Current issues in this Sector
Managing regulatory compliance
All stages of the product life-cycle, from research and development through manufacturing and marketing of products, are governed by multiple regulations both at national and European level and the number of regulations are continuously increasing. Non-compliance can cost a company their reputation and a lot of money due to fines, complaints, recalls, additional audits and more. In the wake of the recent and widely reported defective silicone gel breast implants and hip replacement products new, more stringent, regulations have already been proposed by the European Commission in order to ensure an adequate legal framework to guarantee the safety of medical technology, especially for high-risk devices.
Supply chain control mechanism and identification/traceability (Unique Device Identification (UDI))
Monitoring and keeping track of devices placed on the European Union’s (EU’s) ‘borderless’ market is always a challenge. The mandatory information to be input into databases (i.e. EUDAMED) by Notified Bodies, Manufacturers, Authorised Representatives, Importers, Distributors and Member States is increasing. EUDAMED, the central registration database, will reduce the administrative burden on manufacturers by removing diverging national registration requirements and thus reducing compliance costs. A UDI system is an additional labelling requirement for medical devices to provide early detection of defective devices and facilitate device recalls, thereby enhancing patient safety and reducing medical errors. This system will become mandatory as part of the new Medical Device and In Vitro Diagnostic (IVD) Regulations.
Notified Body intervention
Medical devices are not subject to any pre-market authorisation by a regulatory authority but to a conformity assessment which, for medium and high risk devices, involves an independent third party, known as a ‘notified body’. Oversight and control of notified bodies is vital to ensure a high level of patient safety and confidence in the regulatory system, especially in the assessment of the manufacturers’ clinical evaluation. Under the new proposed Medical Device Regulations a new scrutiny system is introduced, to review the notified body’s preliminary assessments of manufacturer files for high-risk, innovative devices. At the same time notified body oversight of manufacturers will be significantly strengthened including unannounced factory inspections and sample testing.
Difficulties to be avoided
Regulatory Strategy and Classification
The medical device market changes frequently in terms of technology, risk potential, marketing and reimbursement. Lack of adequate planning and regulatory strategy (regulatory roadmap) for a chosen market(s) can cause higher development costs and unexpected delays resulting in a longer development cycle. In view of the diverse nature of the devices and technological progress in this field, the borderline classification between, for example, medicinal products and medical devices is sometimes difficult to draw due to hybrid technologies. It is therefore paramount to ensure that the product to be developed is correctly classified within each jurisdiction and therefore the route to market strategy appropriate. The classification system of in vitro diagnostics will be significantly changed by the new IVD regulations.

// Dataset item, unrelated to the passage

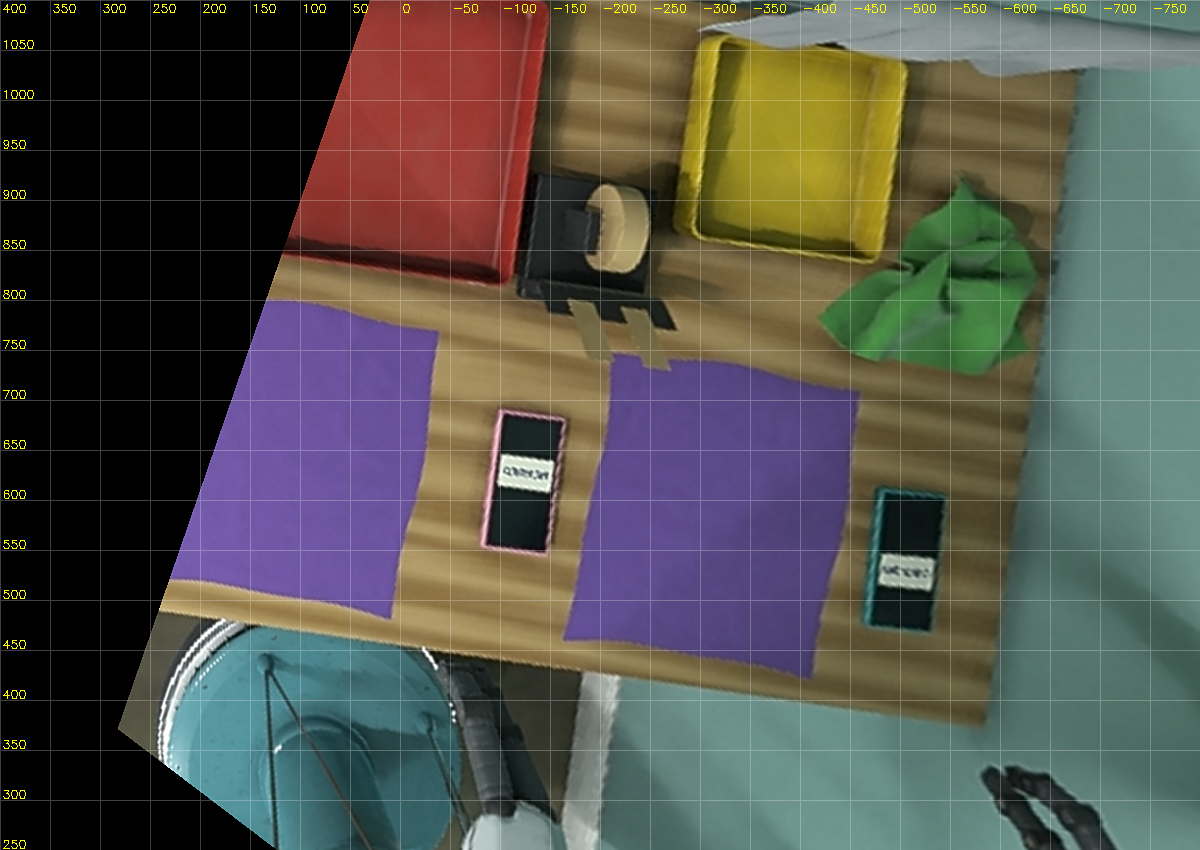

Since the amendments to directive 93/42/EEC in March 2010 (via directive 2007/47/EC) all medical devices, regardless of risk or classification, must include a clinical evaluation (analysis of clinical data from clinical investigation, clinical experience and/or clinical literature review) in accordance with Annex X to demonstrate conformity with the essential requirements. Clinical data must be sufficient and of an appropriate quality & quantity to demonstrate safety, performance, risk benefit analysis and support of labelling claims for the device in question. Clinical literature and data from equivalent devices is critical to include in an evaluation, even if a clinical investigation is performed. The clinical evaluation is a standalone document and must be actively updated (future device changes, amendments, post-market clinical follow-up, vigilance, etc.).
Where a device incorporates, as an integral part, a medicinal product which is liable to act upon the body with action ancillary to that of the device, the quality, safety and usefulness of the substance must be verified by analogy with the methods specified in Annex I to Directive 2001/83/EC. Regulatory and clinical strategy should incorporate additional activities, resources and timelines for the drug component including drug agency interaction (scientific advice) and review times.